Editorial-El Correo
- Al sobresalto en la frontera sur de Europa le sigue el choque diplomático entre Italia y España con perjudicados directos: millones de viajeros
Solo en los últimos veinte años, la Comisión Europea ha recibido y aprobado medio millar de solicitudes para suspender la libre circulación en el territorio comunitario que consagra el Acuerdo de Schengen de 1995. Entre los motivos esgrimidos por los Estados para pedir la reinstauración de restricciones internas, la estrella es la preocupación por la inmigración irregular. En este momento hay en activo 11 regímenes que limitan el tránsito, aunque ninguno en términos tan broncos como el que enfrenta a Italia y España, una desafortunada consecuencia del pánico que difundió por el continente la entrada ilegal de 72.000 personas en Ceuta el 30 de julio.
Cuando la inmensa mayoría de los indocumentados ya emprendía la vuelta a Marruecos, el Gobierno italiano exigió la suspensión de Schengen para los desplazamientos procedentes de España. Llamaba la atención que el Ejecutivo de Giorgia Meloni parecía ignorar la imposibilidad de que los migrantes pudieran sortear el doble control de la ciudad autónoma para acceder a territorio peninsular y terminar en suelo italiano. Pero Bruselas aceptó los controles entre dos Estados sin frontera común durante un mes a partir del pasado día 1. A la petición del Gobierno de Madrid para reconsiderar la restricción, la primera ministra respondió airada que mantendrá la vigilancia al menos hasta el próximo viernes 15, «cuando se prevé una nueva oleada migratoria en Ceuta» , dando crédito a una supuesta amenaza que parte de movimientos en redes sociales que monitorizan las fuerzas de seguridad. Al error de Meloni al desatar una grave crisis diplomática se suma ahora Pedro Sánchez con controles para vuelos y cruceros procedentes de Italia. En pleno verano, son millones de viajeros, en ambas direcciones, los grandes perjudicados por las esperas.

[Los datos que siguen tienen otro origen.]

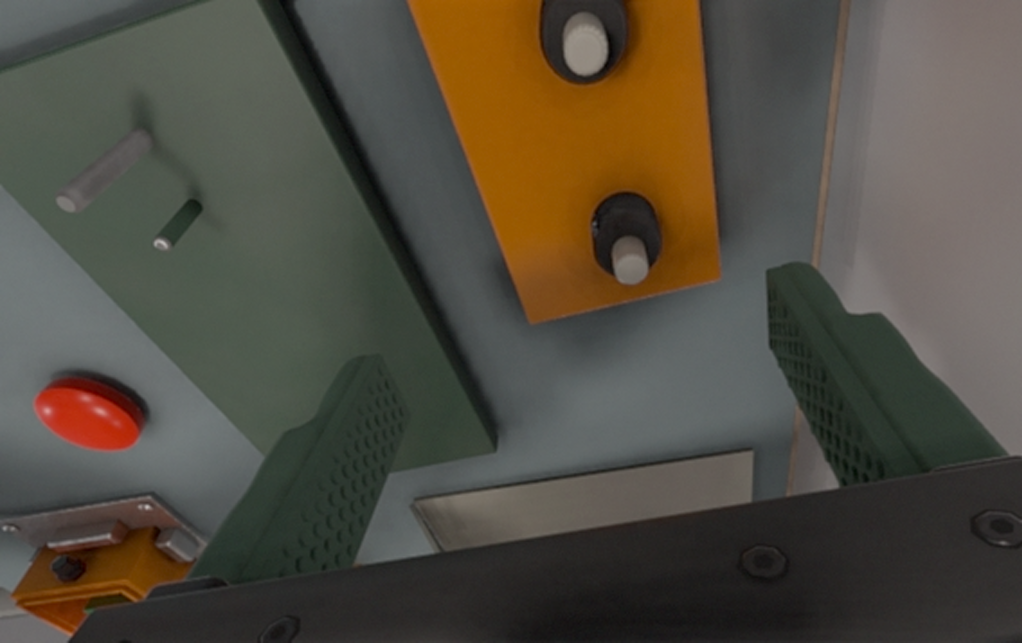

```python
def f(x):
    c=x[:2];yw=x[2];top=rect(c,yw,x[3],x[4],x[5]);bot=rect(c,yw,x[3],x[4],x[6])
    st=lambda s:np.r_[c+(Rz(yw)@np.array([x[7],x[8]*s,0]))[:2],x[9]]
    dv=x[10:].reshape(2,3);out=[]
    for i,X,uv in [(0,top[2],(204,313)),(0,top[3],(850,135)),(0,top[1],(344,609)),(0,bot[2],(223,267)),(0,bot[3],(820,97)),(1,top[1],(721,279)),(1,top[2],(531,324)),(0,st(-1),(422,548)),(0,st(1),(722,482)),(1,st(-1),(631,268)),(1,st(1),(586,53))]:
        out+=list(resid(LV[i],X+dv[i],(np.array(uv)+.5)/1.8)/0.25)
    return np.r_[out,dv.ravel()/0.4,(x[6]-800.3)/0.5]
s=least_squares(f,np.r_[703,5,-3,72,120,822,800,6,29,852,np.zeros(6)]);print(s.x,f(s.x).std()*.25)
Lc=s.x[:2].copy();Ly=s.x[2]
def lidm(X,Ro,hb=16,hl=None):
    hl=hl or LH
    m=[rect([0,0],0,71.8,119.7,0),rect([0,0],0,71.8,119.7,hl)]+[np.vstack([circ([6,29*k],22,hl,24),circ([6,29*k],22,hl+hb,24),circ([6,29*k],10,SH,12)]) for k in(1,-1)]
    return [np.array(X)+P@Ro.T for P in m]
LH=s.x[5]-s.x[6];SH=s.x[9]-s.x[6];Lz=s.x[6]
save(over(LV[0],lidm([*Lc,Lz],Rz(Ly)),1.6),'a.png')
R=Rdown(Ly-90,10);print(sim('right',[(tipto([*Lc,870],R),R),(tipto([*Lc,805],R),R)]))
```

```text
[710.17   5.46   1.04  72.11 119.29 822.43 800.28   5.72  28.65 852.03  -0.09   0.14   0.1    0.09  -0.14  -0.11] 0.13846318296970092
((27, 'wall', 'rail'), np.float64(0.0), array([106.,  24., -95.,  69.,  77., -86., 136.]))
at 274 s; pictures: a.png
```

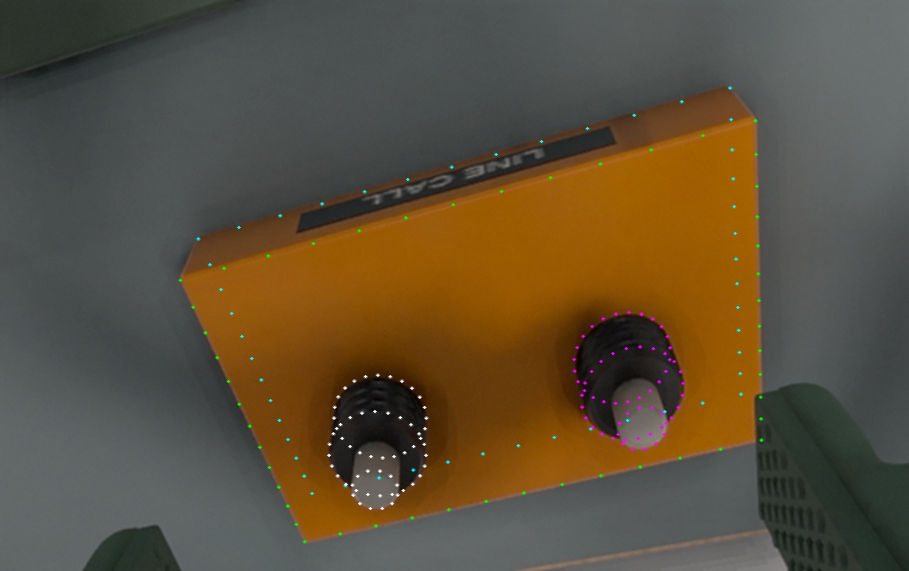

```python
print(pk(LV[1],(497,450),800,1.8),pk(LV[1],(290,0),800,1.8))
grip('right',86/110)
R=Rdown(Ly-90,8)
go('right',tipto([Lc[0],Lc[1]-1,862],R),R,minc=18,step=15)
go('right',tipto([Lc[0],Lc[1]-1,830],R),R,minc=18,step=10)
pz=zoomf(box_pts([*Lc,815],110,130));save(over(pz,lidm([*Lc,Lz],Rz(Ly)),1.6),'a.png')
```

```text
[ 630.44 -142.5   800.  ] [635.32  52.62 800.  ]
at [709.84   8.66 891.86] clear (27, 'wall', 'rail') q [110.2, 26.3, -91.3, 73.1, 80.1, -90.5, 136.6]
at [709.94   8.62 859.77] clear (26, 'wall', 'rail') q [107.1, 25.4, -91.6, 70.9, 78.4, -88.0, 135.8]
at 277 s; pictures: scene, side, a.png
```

El alcance del choque no se entiende sin tener en cuenta que Sánchez y Meloni representan proyectos antagónicos sobre cómo debe afrontar la UE la inmigración irregular. Los dos, además, afrontan elecciones en 2027 y buscan rédito político en el río revuelto. La ‘premier’ ultraderechista, amenazada por un competidor aún más extremista, quiere desgastar al presidente icono de la izquierda italiana. Y el dirigente socialista huye hacia adelante con la crisis humanitaria todavía abierta en Ceuta. La Comisión Europea, que tiene entre sus funciones prevenir y mediar en las disputas, deja que crezca la brecha.